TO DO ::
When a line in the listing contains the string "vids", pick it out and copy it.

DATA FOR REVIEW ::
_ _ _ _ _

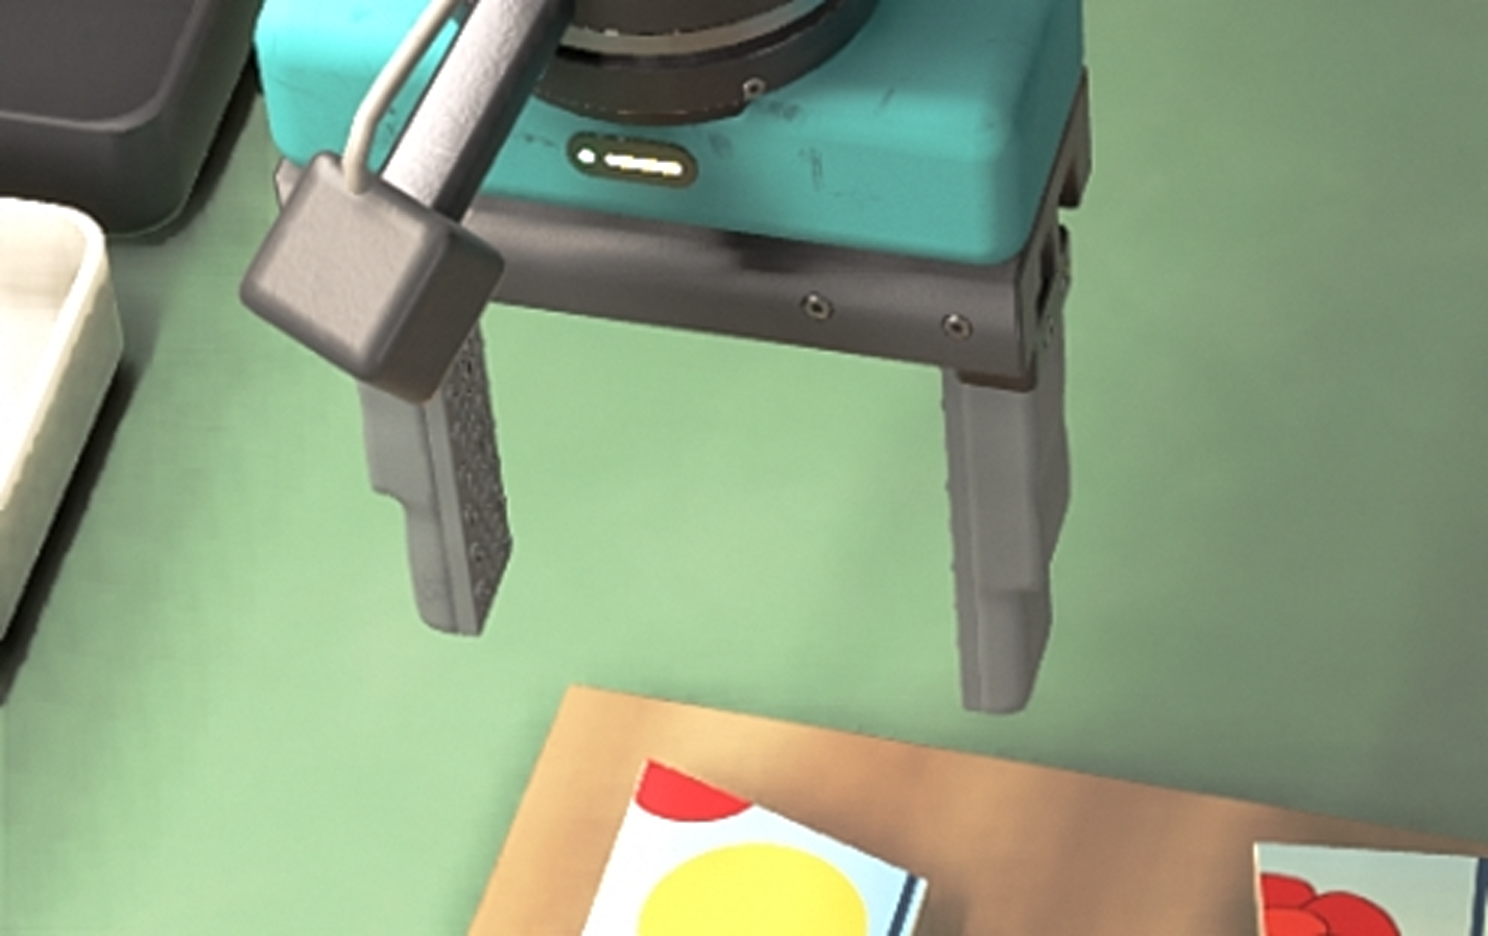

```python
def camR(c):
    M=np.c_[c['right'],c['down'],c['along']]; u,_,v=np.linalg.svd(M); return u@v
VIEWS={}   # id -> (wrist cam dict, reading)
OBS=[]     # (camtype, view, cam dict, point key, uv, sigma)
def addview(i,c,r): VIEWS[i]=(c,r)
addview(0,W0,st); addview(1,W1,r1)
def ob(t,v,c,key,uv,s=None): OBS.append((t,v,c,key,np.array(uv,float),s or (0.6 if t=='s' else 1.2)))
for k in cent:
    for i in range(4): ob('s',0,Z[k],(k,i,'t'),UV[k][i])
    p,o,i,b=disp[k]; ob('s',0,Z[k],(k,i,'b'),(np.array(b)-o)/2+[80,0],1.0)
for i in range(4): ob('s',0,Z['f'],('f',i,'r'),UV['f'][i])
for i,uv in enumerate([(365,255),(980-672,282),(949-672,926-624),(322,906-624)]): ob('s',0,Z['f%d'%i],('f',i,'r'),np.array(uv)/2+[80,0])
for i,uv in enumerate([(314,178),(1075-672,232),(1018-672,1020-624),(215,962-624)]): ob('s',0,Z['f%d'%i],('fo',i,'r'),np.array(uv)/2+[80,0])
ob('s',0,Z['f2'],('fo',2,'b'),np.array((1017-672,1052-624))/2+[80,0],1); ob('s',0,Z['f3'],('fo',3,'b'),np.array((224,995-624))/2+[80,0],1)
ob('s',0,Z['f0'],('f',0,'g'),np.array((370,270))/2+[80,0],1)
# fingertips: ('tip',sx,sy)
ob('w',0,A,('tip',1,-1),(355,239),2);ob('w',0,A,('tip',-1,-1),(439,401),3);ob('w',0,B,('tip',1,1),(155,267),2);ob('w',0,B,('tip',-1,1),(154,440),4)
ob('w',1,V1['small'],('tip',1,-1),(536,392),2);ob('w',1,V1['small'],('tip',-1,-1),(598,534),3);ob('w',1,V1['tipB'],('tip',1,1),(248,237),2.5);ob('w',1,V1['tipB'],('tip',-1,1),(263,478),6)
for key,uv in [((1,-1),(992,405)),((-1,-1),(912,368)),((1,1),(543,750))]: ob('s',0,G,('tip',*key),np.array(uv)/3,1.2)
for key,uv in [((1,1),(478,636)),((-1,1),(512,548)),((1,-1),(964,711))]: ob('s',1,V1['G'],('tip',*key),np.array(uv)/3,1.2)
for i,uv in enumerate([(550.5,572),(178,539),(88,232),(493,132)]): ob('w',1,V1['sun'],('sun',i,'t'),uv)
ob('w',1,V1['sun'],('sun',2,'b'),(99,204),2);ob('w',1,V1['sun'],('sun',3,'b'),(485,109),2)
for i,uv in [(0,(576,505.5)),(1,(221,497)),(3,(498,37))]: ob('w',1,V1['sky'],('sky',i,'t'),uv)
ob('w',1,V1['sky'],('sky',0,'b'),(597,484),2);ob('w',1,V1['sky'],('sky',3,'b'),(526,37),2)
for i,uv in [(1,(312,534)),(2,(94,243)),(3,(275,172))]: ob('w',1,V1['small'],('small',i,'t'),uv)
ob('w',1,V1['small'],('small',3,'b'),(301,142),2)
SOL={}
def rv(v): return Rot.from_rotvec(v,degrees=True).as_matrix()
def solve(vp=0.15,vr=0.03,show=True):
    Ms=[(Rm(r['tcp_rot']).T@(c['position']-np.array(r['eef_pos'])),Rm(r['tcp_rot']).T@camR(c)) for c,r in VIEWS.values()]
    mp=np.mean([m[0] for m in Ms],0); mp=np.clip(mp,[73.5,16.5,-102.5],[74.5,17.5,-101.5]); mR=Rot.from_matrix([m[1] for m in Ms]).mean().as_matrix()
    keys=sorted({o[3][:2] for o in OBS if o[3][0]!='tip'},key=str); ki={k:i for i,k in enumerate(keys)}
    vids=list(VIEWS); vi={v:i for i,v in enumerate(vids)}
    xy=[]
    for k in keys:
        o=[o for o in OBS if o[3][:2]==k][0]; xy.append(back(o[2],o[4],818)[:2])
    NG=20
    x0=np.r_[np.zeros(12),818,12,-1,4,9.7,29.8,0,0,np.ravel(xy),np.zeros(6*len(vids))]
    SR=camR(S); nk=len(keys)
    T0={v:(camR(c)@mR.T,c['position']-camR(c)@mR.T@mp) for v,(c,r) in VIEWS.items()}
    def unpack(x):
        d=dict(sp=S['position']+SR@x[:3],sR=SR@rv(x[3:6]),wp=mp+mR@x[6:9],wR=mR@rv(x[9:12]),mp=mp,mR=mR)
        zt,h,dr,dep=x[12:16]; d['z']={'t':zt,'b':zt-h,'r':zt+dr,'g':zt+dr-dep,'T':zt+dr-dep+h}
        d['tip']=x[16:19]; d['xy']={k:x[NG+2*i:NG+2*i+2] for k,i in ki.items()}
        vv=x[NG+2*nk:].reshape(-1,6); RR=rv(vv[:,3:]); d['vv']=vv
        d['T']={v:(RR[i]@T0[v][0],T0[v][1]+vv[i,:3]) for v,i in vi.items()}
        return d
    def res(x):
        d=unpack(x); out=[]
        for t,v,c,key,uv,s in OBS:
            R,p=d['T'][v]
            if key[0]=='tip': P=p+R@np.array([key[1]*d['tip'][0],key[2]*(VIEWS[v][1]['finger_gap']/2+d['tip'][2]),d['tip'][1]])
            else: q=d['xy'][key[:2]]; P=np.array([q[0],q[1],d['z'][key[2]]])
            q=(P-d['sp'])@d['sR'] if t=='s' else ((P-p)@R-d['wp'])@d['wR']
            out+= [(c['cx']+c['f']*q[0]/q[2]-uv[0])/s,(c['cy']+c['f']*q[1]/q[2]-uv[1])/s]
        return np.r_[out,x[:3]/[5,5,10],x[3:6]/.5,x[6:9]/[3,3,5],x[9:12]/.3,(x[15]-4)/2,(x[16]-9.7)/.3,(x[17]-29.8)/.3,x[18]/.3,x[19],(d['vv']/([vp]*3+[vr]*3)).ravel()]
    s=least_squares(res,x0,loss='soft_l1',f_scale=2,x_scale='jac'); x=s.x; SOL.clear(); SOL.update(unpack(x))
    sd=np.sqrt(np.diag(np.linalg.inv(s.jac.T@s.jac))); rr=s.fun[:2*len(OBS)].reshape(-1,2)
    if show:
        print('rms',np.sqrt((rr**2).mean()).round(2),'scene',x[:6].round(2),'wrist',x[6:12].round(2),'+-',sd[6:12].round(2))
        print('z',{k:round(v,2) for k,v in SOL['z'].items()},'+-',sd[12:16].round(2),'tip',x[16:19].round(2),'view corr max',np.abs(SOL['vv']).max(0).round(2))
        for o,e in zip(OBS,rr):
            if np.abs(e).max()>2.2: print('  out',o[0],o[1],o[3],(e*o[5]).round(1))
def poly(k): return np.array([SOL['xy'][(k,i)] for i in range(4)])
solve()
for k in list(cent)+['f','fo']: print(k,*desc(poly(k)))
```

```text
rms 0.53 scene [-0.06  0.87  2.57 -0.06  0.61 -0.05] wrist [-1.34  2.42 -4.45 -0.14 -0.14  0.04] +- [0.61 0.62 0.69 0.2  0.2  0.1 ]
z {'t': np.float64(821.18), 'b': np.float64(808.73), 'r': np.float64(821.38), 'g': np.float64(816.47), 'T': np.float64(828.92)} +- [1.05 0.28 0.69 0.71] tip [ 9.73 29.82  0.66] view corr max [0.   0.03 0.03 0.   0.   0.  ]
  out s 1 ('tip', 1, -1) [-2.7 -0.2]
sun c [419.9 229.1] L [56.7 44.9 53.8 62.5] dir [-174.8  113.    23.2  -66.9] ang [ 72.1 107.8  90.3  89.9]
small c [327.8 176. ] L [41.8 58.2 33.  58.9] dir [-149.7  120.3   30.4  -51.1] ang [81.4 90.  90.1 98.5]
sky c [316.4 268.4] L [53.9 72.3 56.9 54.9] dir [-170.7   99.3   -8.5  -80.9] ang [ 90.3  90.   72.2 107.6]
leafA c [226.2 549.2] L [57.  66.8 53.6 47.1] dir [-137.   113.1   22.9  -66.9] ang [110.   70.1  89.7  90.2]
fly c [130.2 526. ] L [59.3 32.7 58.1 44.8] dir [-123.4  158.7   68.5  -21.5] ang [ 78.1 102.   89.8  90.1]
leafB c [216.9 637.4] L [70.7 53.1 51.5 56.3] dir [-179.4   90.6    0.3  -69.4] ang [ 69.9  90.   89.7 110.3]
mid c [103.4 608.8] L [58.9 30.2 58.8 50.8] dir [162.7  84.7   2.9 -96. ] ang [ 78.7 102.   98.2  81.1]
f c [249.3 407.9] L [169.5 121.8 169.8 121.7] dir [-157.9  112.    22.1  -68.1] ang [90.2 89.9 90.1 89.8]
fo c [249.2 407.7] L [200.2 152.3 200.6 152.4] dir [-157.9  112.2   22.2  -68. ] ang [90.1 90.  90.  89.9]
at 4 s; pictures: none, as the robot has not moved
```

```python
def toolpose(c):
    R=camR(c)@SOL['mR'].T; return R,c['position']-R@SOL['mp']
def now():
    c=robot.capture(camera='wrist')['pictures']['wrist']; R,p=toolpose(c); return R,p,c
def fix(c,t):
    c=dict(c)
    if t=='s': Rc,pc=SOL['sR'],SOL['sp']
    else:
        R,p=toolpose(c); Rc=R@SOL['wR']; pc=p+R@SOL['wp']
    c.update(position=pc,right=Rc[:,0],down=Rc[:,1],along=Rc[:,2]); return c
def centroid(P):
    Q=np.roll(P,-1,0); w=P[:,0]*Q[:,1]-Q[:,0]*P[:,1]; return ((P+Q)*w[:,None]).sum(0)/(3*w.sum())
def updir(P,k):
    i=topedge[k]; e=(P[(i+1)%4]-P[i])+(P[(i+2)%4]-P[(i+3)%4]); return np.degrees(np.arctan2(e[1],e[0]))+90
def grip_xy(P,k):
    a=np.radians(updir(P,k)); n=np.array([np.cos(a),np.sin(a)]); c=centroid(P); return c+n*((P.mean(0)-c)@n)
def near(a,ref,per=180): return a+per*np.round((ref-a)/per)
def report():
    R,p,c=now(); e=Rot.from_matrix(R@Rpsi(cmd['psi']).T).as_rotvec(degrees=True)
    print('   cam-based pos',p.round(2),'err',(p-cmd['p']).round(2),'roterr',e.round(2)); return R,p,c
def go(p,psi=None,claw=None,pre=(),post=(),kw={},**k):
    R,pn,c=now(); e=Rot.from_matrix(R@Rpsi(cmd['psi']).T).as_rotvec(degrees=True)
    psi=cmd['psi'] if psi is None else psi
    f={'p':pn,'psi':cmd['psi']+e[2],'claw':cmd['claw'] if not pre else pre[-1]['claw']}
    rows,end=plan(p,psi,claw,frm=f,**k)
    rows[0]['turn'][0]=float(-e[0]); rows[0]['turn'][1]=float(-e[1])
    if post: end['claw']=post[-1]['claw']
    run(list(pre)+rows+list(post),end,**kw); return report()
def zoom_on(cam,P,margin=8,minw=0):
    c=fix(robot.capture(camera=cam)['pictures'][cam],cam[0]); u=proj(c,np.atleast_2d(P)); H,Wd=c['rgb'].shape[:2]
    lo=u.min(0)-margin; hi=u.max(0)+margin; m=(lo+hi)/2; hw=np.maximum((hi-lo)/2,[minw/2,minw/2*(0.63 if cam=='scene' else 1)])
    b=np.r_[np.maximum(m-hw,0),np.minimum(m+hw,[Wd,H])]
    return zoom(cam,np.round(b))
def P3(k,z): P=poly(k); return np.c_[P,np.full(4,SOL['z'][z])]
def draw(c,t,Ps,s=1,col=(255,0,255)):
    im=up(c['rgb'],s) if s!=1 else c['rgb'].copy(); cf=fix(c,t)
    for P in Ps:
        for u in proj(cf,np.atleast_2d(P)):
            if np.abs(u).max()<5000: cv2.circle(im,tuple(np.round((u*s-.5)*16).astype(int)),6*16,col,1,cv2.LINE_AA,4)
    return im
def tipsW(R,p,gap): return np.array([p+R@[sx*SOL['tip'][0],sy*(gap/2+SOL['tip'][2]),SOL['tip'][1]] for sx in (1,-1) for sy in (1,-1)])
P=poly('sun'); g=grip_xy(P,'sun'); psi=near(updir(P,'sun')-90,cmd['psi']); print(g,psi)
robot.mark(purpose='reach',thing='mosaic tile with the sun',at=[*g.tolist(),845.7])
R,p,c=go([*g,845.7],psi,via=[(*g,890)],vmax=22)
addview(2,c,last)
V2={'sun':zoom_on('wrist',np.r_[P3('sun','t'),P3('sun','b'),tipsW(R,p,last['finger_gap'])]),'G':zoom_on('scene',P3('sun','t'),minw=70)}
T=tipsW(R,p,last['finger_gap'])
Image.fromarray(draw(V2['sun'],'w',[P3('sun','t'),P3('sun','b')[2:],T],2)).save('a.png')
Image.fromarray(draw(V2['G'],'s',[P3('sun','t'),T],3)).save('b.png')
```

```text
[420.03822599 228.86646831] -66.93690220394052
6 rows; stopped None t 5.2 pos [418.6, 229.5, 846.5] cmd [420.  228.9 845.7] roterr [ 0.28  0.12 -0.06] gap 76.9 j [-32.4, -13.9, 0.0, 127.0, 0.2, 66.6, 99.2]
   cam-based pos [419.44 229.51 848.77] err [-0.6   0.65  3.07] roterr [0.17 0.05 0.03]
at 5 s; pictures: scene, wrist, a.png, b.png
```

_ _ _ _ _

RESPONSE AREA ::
    vids=list(VIEWS); vi={v:i for i,v in enumerate(vids)}
    x0=np.r_[np.zeros(12),818,12,-1,4,9.7,29.8,0,0,np.ravel(xy),np.zeros(6*len(vids))]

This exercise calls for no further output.